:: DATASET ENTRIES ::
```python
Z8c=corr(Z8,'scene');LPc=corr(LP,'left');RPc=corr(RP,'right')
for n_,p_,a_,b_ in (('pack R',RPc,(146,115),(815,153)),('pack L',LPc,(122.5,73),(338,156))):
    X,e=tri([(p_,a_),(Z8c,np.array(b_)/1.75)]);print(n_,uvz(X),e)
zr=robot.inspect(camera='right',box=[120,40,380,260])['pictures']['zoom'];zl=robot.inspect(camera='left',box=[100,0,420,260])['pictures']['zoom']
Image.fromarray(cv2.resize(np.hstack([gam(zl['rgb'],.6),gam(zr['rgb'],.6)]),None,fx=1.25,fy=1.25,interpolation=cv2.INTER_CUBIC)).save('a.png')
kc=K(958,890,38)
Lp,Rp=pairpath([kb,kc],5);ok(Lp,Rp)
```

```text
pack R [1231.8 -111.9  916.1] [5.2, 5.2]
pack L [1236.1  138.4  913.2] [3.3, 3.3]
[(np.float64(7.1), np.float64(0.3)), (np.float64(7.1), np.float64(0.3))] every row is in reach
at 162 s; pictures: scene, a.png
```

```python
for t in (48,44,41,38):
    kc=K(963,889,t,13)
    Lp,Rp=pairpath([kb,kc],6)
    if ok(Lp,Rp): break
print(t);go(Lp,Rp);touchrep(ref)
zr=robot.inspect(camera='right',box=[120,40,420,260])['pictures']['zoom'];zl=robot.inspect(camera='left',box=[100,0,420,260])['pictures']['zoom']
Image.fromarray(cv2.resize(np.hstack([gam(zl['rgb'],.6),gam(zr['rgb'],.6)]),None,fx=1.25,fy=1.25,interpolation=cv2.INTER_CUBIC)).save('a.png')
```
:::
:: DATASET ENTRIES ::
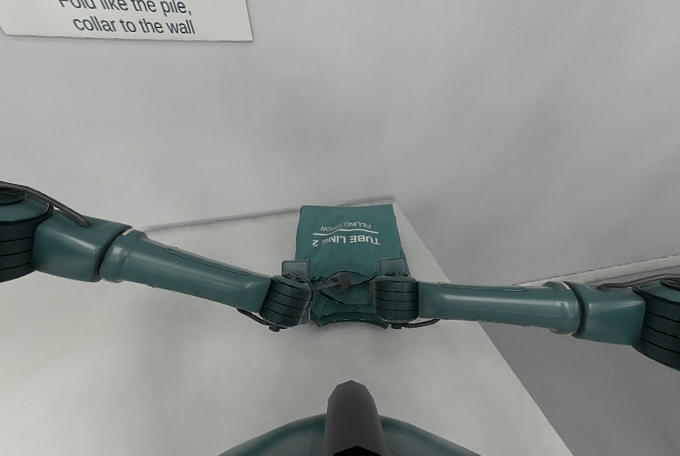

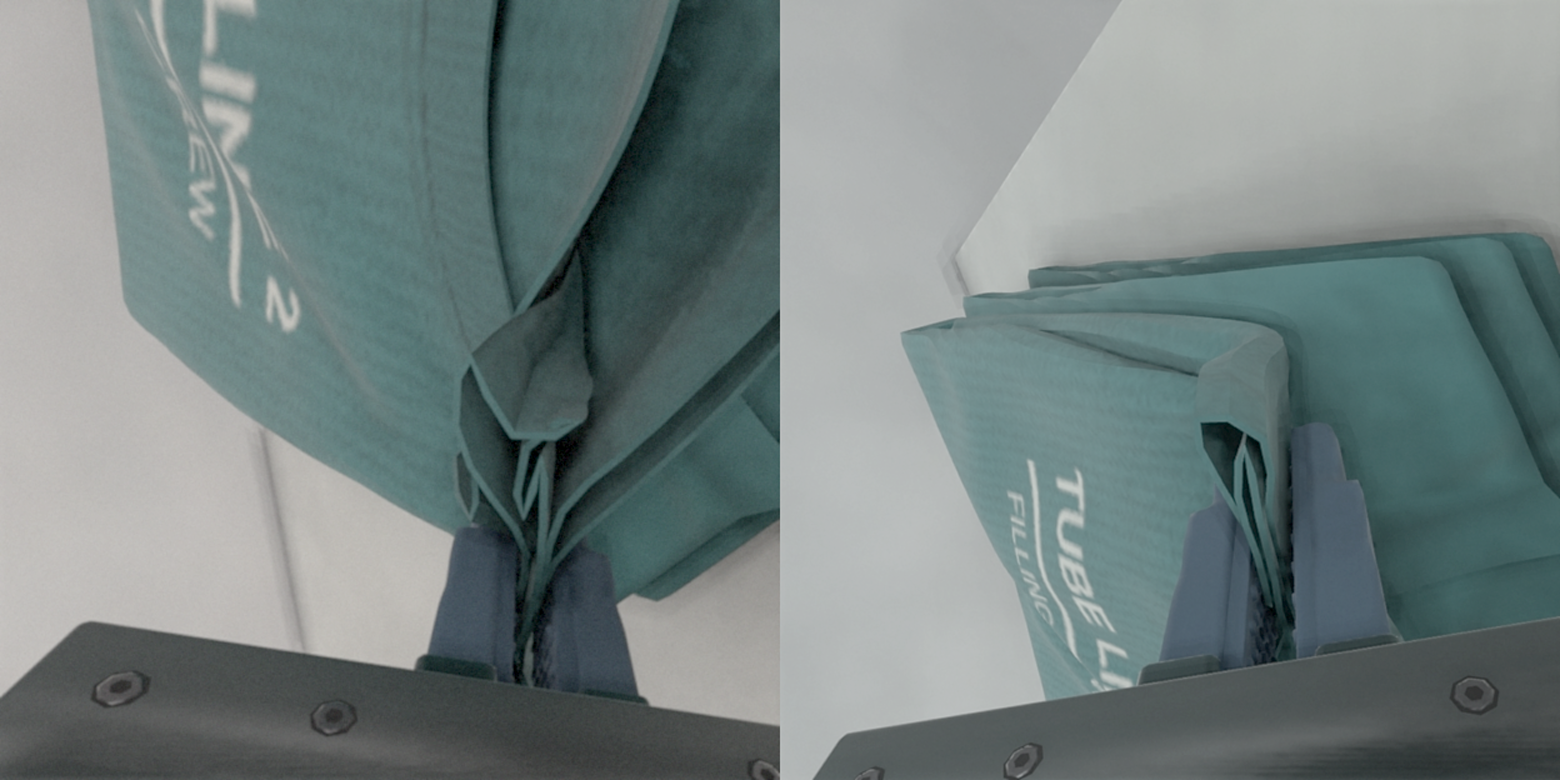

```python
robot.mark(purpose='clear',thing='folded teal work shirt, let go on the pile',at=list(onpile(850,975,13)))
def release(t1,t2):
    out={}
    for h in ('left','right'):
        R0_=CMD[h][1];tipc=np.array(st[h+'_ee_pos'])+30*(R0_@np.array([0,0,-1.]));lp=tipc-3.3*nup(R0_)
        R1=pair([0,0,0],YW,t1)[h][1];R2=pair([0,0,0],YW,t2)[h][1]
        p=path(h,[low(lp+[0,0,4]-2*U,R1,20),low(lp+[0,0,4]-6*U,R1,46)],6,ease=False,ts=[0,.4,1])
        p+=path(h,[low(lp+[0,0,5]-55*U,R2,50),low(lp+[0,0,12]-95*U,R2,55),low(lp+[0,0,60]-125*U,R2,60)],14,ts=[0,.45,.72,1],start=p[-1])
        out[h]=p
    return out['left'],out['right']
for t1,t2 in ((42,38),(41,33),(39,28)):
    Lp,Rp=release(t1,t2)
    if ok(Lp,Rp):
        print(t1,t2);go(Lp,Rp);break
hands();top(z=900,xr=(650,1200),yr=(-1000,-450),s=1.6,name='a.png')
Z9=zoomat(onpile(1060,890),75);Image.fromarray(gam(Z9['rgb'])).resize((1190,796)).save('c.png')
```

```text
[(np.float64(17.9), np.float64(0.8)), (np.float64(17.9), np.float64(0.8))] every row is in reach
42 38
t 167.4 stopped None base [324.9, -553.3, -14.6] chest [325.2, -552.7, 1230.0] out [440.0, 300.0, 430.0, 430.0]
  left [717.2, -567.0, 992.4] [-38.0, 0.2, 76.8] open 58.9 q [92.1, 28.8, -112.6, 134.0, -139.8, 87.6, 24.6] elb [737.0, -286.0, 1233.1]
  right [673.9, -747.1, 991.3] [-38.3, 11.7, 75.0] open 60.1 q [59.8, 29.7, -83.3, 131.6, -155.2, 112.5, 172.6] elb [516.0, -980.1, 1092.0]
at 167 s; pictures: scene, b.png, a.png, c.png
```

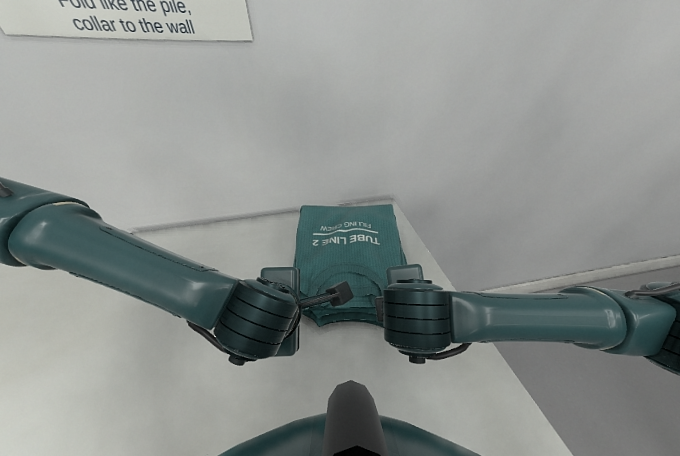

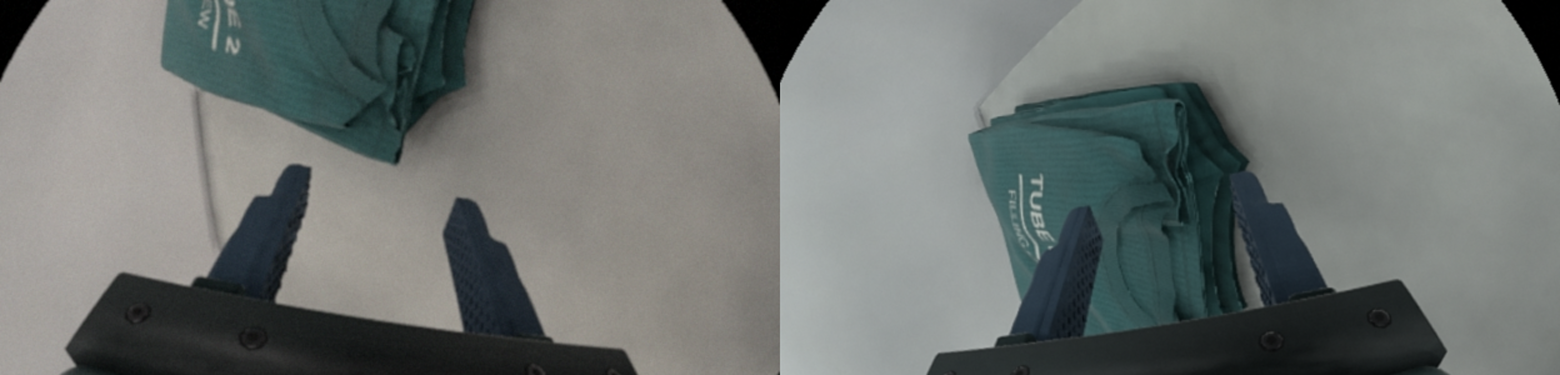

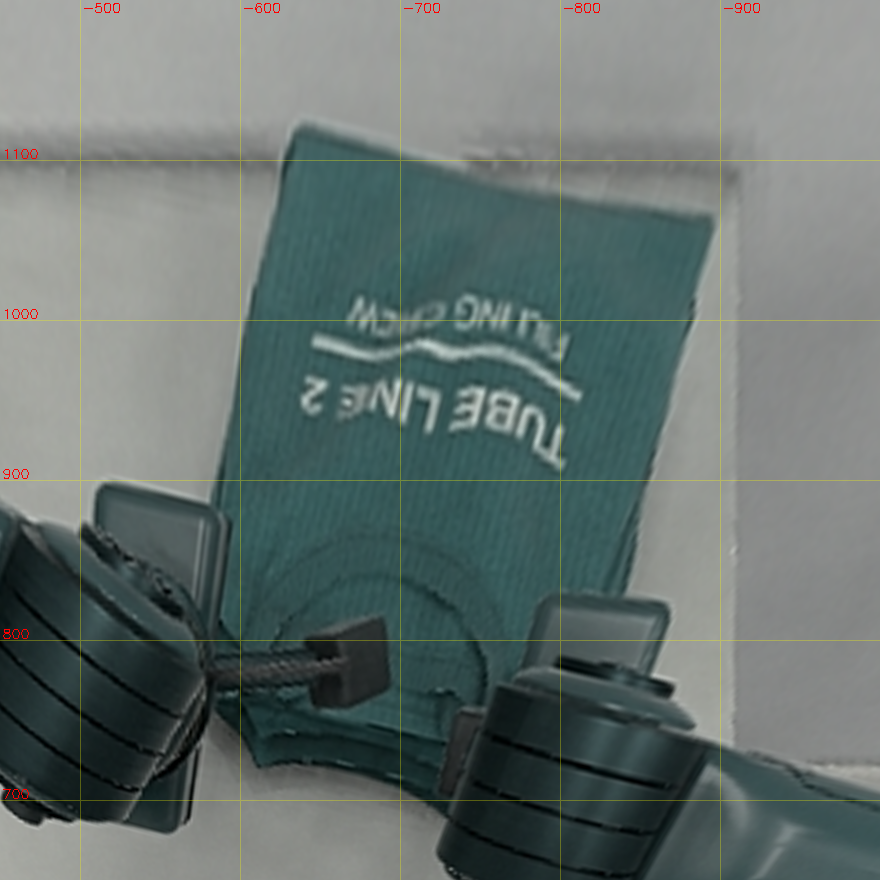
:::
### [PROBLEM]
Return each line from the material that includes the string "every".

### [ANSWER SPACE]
[(np.float64(7.1), np.float64(0.3)), (np.float64(7.1), np.float64(0.3))] every row is in reach
[(np.float64(17.9), np.float64(0.8)), (np.float64(17.9), np.float64(0.8))] every row is in reach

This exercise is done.